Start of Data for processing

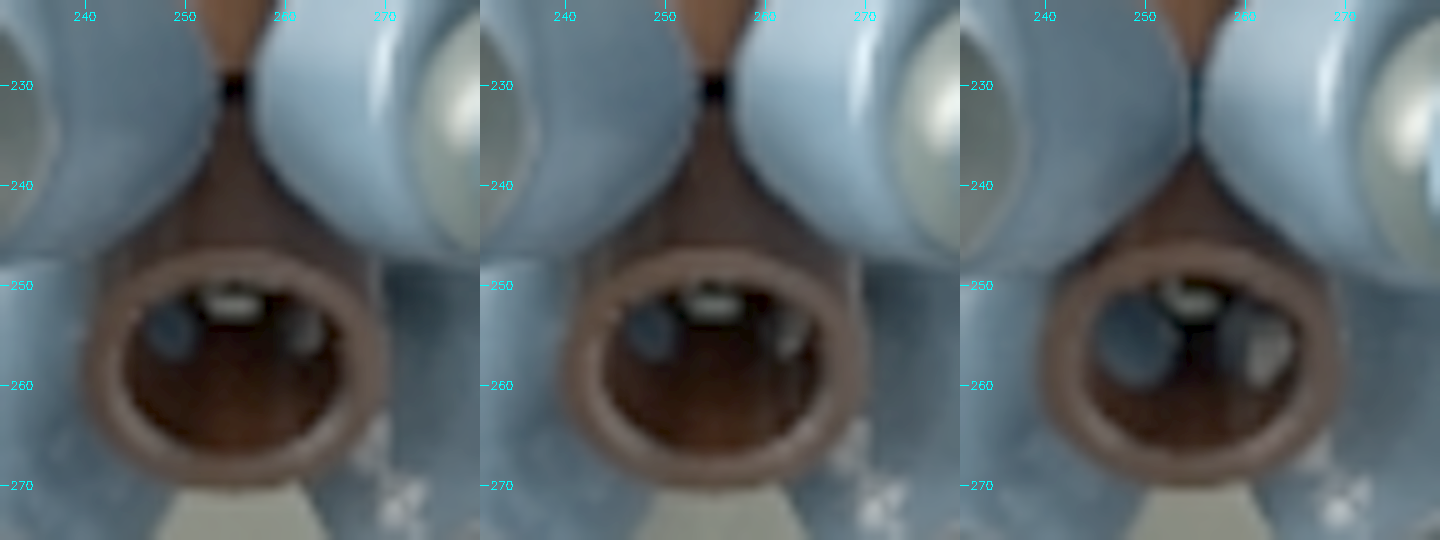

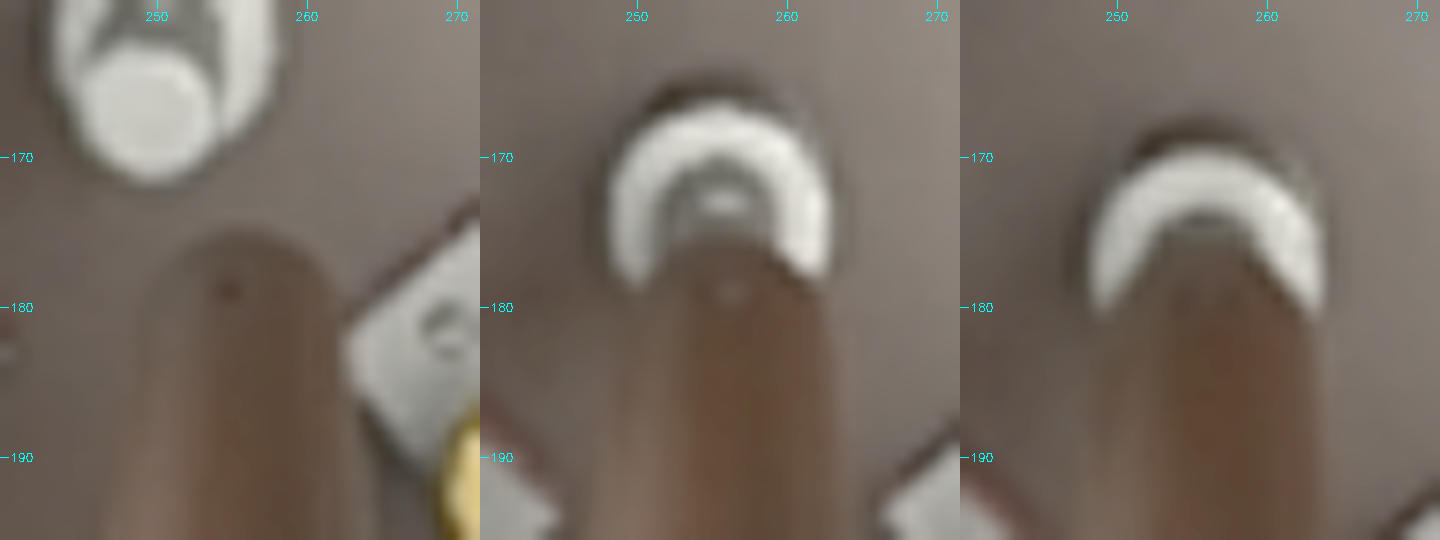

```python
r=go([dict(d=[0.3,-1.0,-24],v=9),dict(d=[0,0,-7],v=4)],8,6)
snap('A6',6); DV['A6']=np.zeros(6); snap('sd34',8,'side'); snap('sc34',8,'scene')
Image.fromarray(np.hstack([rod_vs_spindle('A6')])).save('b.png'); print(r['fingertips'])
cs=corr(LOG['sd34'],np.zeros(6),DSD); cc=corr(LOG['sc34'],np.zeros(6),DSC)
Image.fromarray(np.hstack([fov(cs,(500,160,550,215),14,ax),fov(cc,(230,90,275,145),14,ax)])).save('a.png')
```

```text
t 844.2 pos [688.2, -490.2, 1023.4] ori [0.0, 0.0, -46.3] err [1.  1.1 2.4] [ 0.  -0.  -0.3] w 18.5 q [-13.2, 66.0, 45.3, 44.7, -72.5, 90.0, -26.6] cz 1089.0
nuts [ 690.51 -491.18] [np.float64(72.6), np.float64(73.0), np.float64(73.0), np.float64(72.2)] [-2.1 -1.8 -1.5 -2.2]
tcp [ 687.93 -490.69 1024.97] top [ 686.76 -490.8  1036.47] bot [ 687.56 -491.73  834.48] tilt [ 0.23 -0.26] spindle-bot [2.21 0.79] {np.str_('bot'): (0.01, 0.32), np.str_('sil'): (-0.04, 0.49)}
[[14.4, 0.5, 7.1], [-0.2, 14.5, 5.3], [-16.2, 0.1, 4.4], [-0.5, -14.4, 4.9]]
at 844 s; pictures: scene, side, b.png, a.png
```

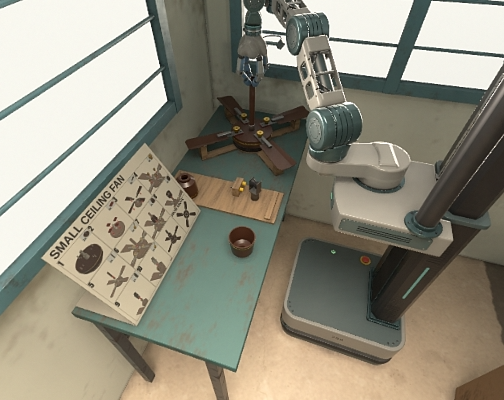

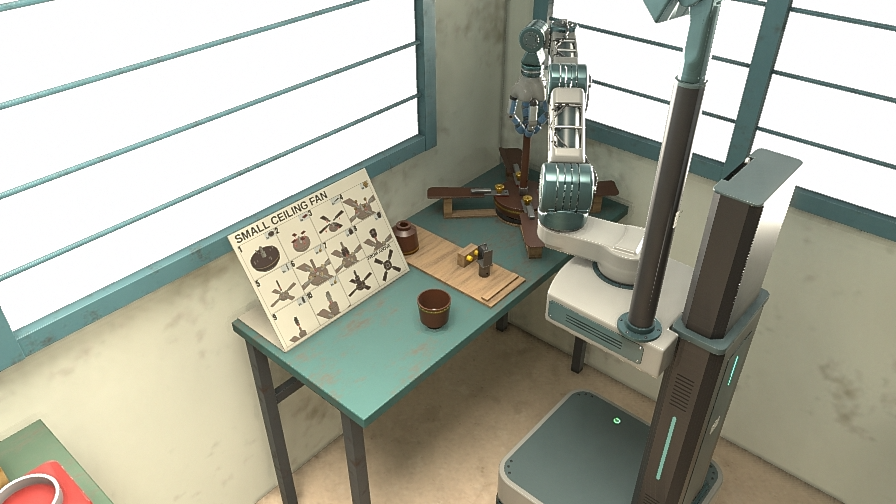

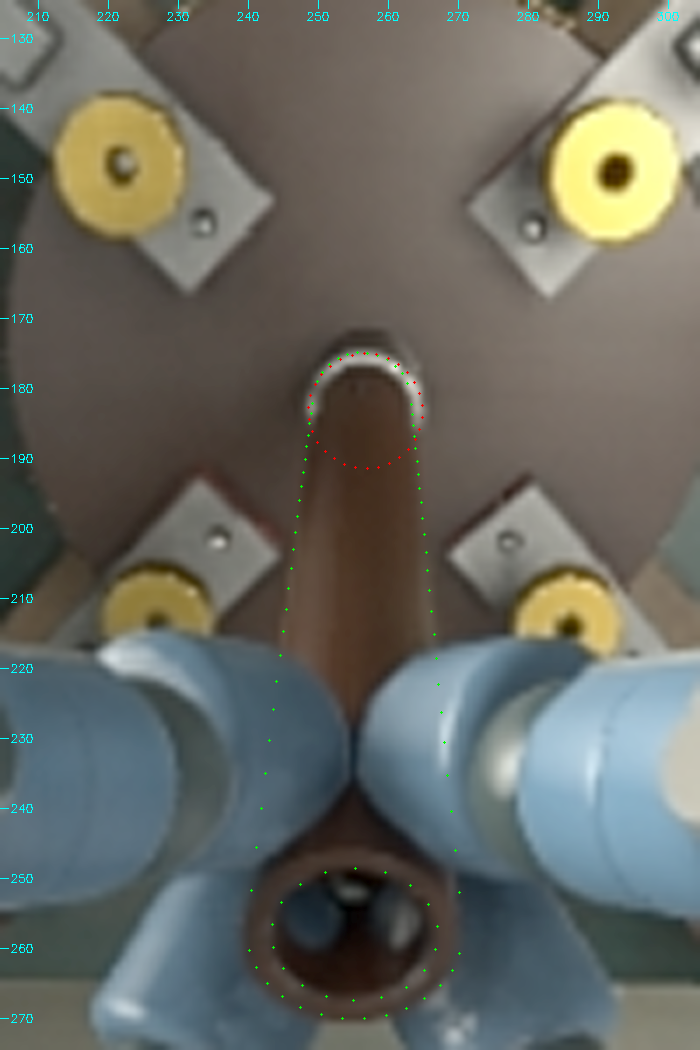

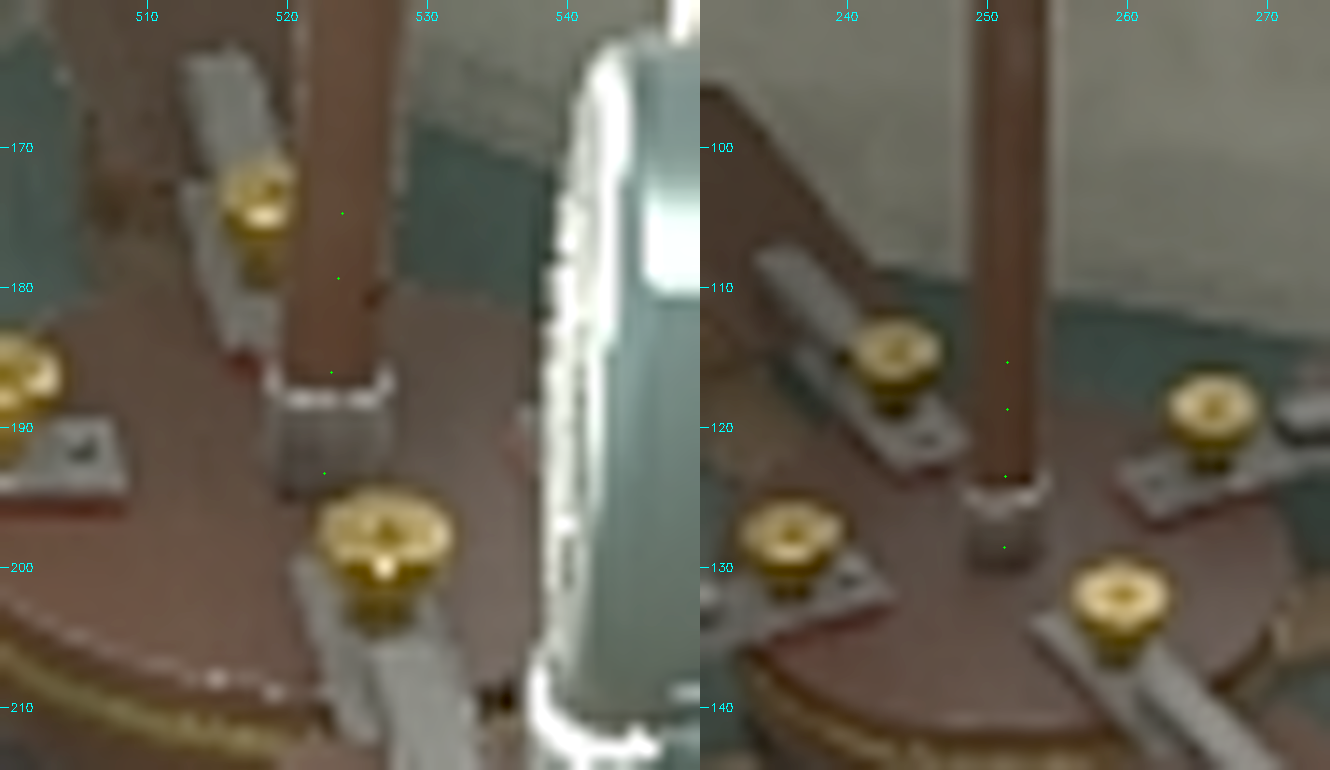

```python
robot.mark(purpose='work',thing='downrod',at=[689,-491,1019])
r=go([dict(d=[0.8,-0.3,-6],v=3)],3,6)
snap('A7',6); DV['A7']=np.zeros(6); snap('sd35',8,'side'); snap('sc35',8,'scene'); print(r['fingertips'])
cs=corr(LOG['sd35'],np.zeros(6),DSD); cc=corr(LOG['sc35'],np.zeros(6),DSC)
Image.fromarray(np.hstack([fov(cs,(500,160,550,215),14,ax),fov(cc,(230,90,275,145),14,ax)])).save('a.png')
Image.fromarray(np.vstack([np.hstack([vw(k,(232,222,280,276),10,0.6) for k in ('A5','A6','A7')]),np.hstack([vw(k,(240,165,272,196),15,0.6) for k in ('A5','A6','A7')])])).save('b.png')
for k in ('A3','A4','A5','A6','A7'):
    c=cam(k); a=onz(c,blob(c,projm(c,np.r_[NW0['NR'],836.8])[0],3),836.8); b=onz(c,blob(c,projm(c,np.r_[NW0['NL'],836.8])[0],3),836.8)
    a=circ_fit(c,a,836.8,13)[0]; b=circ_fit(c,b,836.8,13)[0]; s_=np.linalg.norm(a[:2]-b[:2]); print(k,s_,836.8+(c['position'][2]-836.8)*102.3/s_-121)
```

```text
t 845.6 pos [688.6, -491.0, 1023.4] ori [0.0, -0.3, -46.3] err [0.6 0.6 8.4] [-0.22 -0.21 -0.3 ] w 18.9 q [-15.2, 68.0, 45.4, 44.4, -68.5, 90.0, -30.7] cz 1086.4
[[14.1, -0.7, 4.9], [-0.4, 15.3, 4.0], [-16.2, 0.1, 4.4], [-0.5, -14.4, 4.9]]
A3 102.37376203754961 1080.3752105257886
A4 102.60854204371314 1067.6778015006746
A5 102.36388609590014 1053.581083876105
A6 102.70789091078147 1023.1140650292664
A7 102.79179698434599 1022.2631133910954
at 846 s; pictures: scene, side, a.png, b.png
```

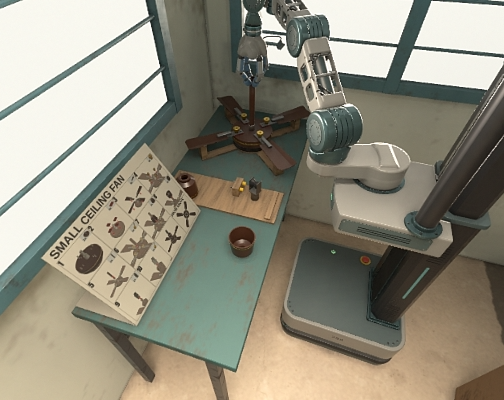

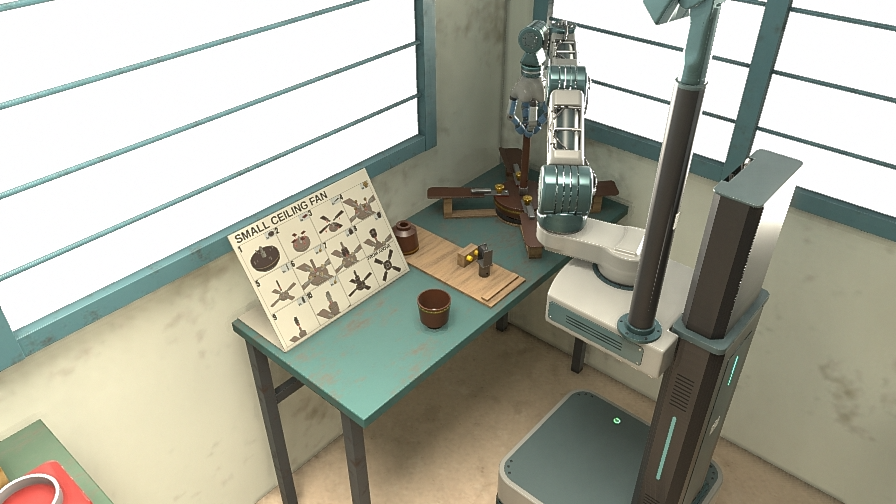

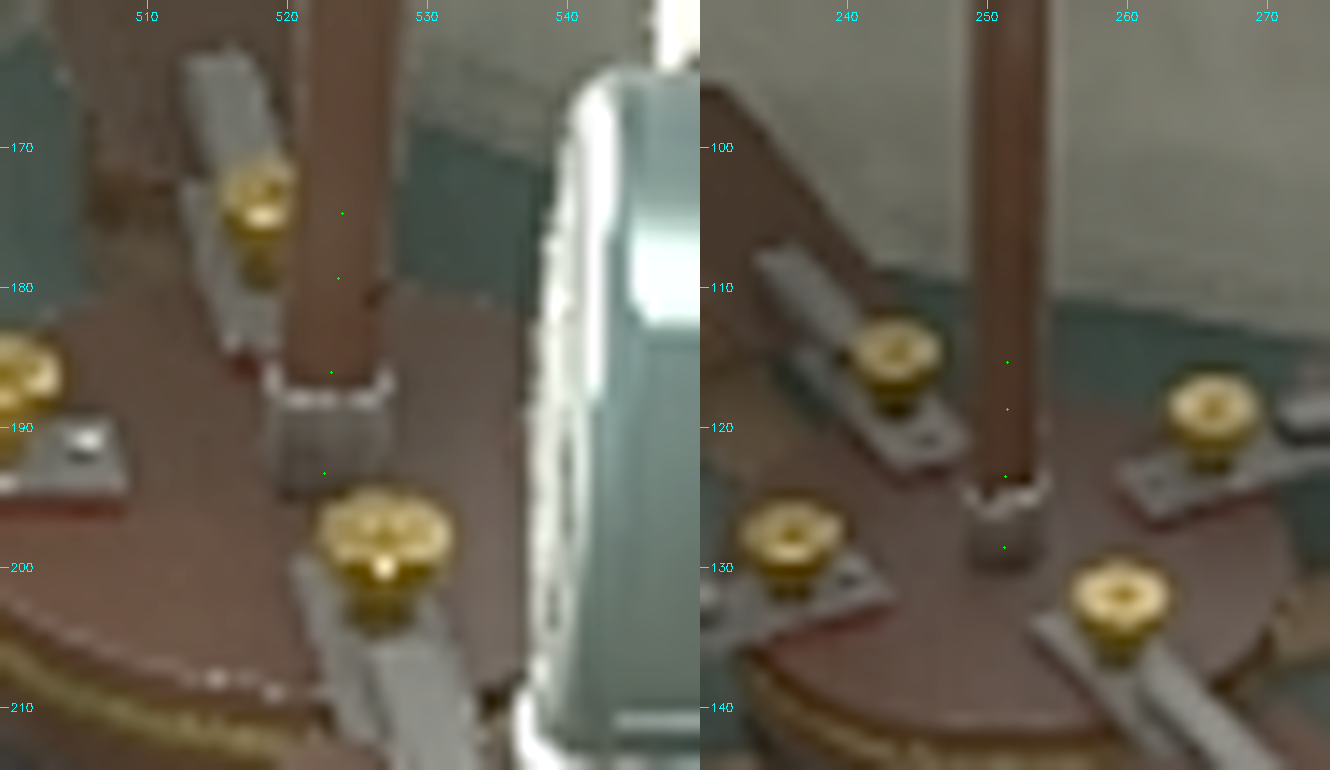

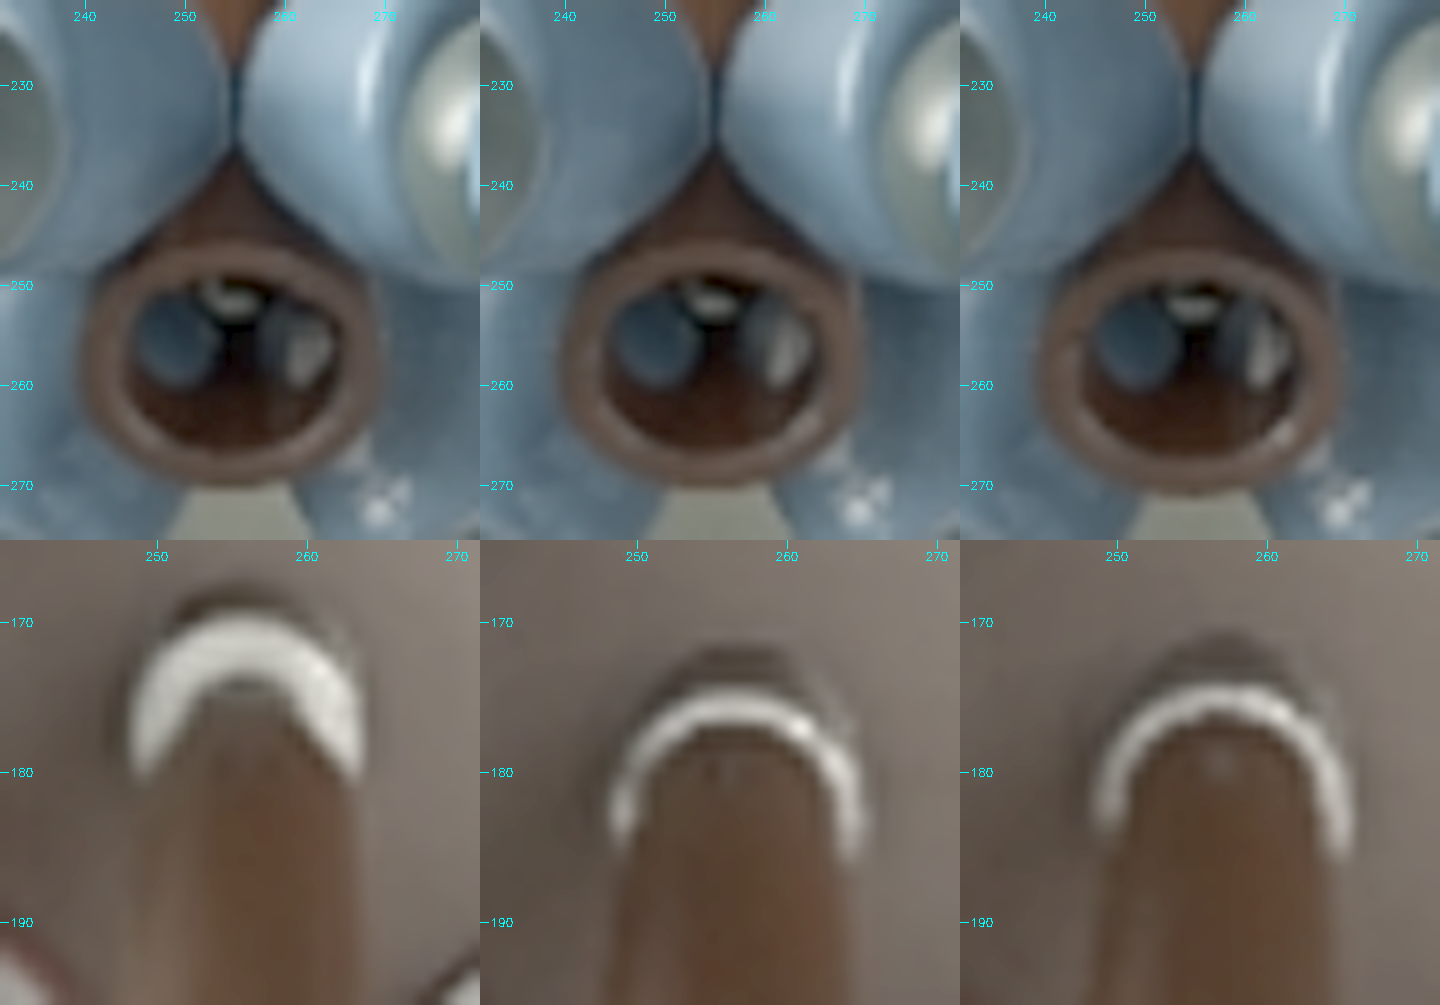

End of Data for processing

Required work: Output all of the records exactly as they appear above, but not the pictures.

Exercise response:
```python
r=go([dict(d=[0.3,-1.0,-24],v=9),dict(d=[0,0,-7],v=4)],8,6)
snap('A6',6); DV['A6']=np.zeros(6); snap('sd34',8,'side'); snap('sc34',8,'scene')
Image.fromarray(np.hstack([rod_vs_spindle('A6')])).save('b.png'); print(r['fingertips'])
cs=corr(LOG['sd34'],np.zeros(6),DSD); cc=corr(LOG['sc34'],np.zeros(6),DSC)
Image.fromarray(np.hstack([fov(cs,(500,160,550,215),14,ax),fov(cc,(230,90,275,145),14,ax)])).save('a.png')
```

```text
t 844.2 pos [688.2, -490.2, 1023.4] ori [0.0, 0.0, -46.3] err [1.  1.1 2.4] [ 0.  -0.  -0.3] w 18.5 q [-13.2, 66.0, 45.3, 44.7, -72.5, 90.0, -26.6] cz 1089.0
nuts [ 690.51 -491.18] [np.float64(72.6), np.float64(73.0), np.float64(73.0), np.float64(72.2)] [-2.1 -1.8 -1.5 -2.2]
tcp [ 687.93 -490.69 1024.97] top [ 686.76 -490.8  1036.47] bot [ 687.56 -491.73  834.48] tilt [ 0.23 -0.26] spindle-bot [2.21 0.79] {np.str_('bot'): (0.01, 0.32), np.str_('sil'): (-0.04, 0.49)}
[[14.4, 0.5, 7.1], [-0.2, 14.5, 5.3], [-16.2, 0.1, 4.4], [-0.5, -14.4, 4.9]]
at 844 s; pictures: scene, side, b.png, a.png
```





```python
robot.mark(purpose='work',thing='downrod',at=[689,-491,1019])
r=go([dict(d=[0.8,-0.3,-6],v=3)],3,6)
snap('A7',6); DV['A7']=np.zeros(6); snap('sd35',8,'side'); snap('sc35',8,'scene'); print(r['fingertips'])
cs=corr(LOG['sd35'],np.zeros(6),DSD); cc=corr(LOG['sc35'],np.zeros(6),DSC)
Image.fromarray(np.hstack([fov(cs,(500,160,550,215),14,ax),fov(cc,(230,90,275,145),14,ax)])).save('a.png')
Image.fromarray(np.vstack([np.hstack([vw(k,(232,222,280,276),10,0.6) for k in ('A5','A6','A7')]),np.hstack([vw(k,(240,165,272,196),15,0.6) for k in ('A5','A6','A7')])])).save('b.png')
for k in ('A3','A4','A5','A6','A7'):
    c=cam(k); a=onz(c,blob(c,projm(c,np.r_[NW0['NR'],836.8])[0],3),836.8); b=onz(c,blob(c,projm(c,np.r_[NW0['NL'],836.8])[0],3),836.8)
    a=circ_fit(c,a,836.8,13)[0]; b=circ_fit(c,b,836.8,13)[0]; s_=np.linalg.norm(a[:2]-b[:2]); print(k,s_,836.8+(c['position'][2]-836.8)*102.3/s_-121)
```

```text
t 845.6 pos [688.6, -491.0, 1023.4] ori [0.0, -0.3, -46.3] err [0.6 0.6 8.4] [-0.22 -0.21 -0.3 ] w 18.9 q [-15.2, 68.0, 45.4, 44.4, -68.5, 90.0, -30.7] cz 1086.4
[[14.1, -0.7, 4.9], [-0.4, 15.3, 4.0], [-16.2, 0.1, 4.4], [-0.5, -14.4, 4.9]]
A3 102.37376203754961 1080.3752105257886
A4 102.60854204371314 1067.6778015006746
A5 102.36388609590014 1053.581083876105
A6 102.70789091078147 1023.1140650292664
A7 102.79179698434599 1022.2631133910954
at 846 s; pictures: scene, side, a.png, b.png
```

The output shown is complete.